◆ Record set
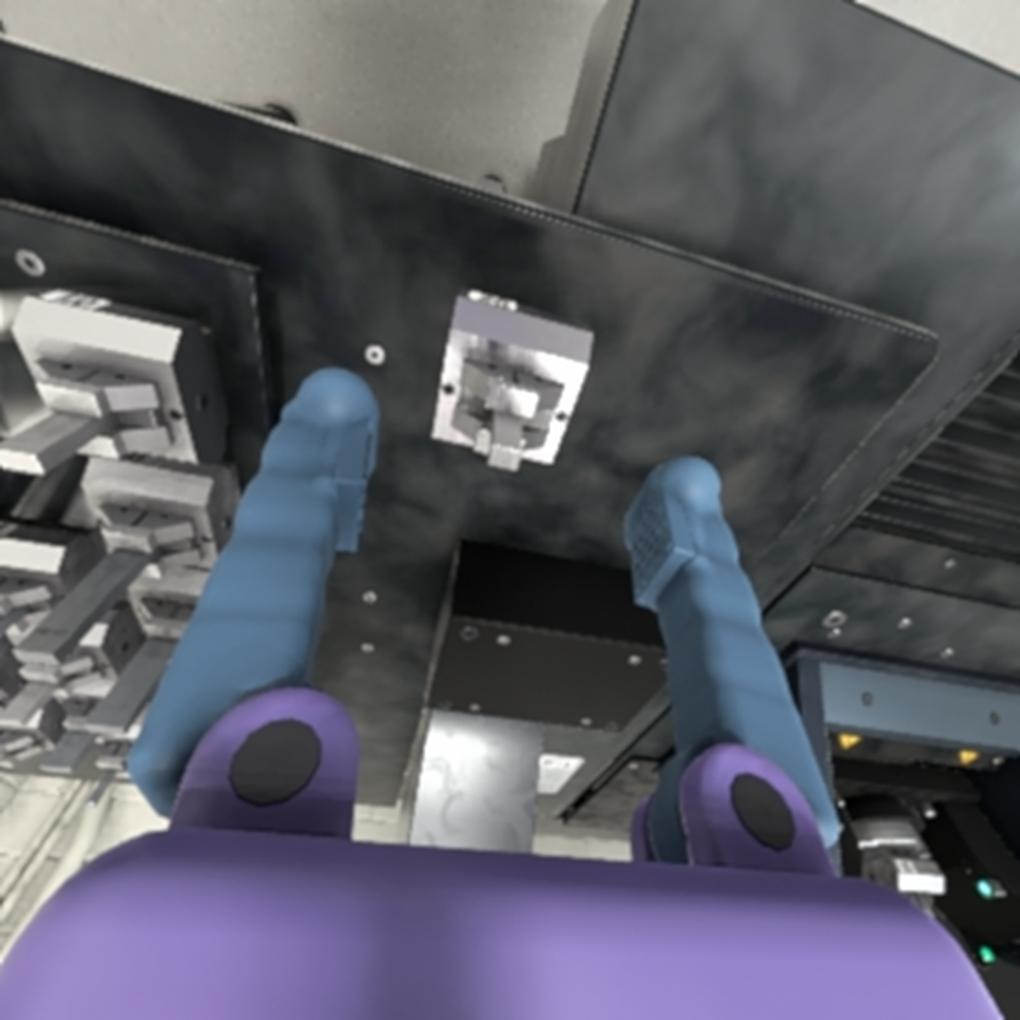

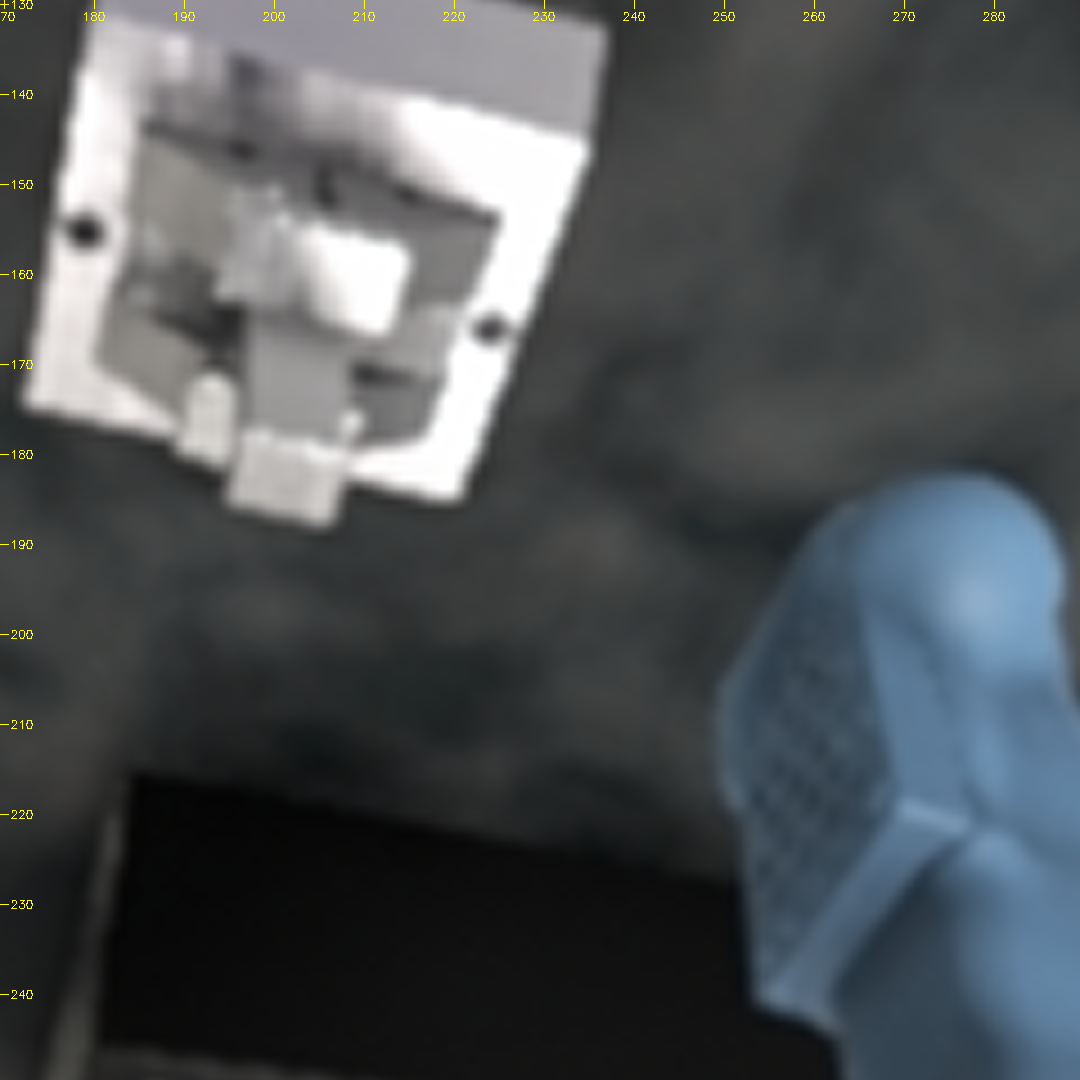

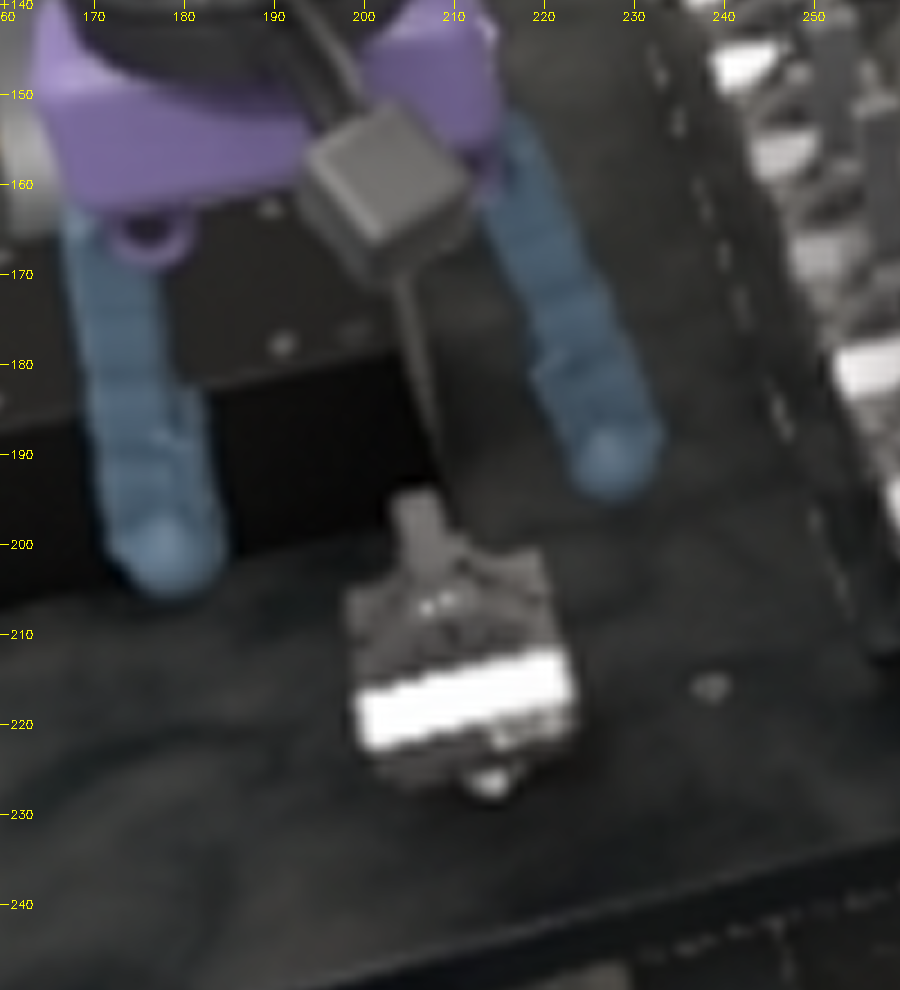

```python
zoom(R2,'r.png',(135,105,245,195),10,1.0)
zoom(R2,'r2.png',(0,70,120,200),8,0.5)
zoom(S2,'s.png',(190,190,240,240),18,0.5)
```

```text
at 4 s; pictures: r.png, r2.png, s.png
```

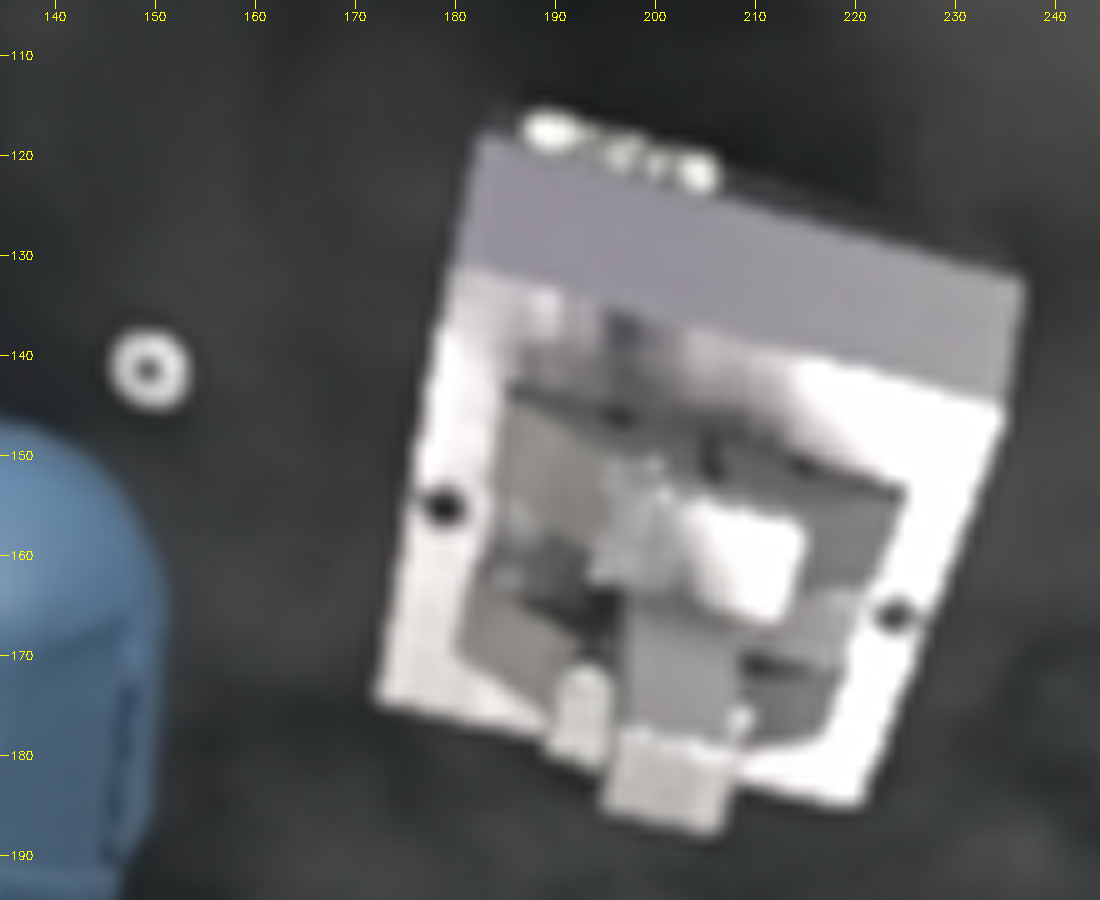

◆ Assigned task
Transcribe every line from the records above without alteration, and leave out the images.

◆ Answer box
```python
zoom(R2,'r.png',(135,105,245,195),10,1.0)
zoom(R2,'r2.png',(0,70,120,200),8,0.5)
zoom(S2,'s.png',(190,190,240,240),18,0.5)
```

```text
at 4 s; pictures: r.png, r2.png, s.png
```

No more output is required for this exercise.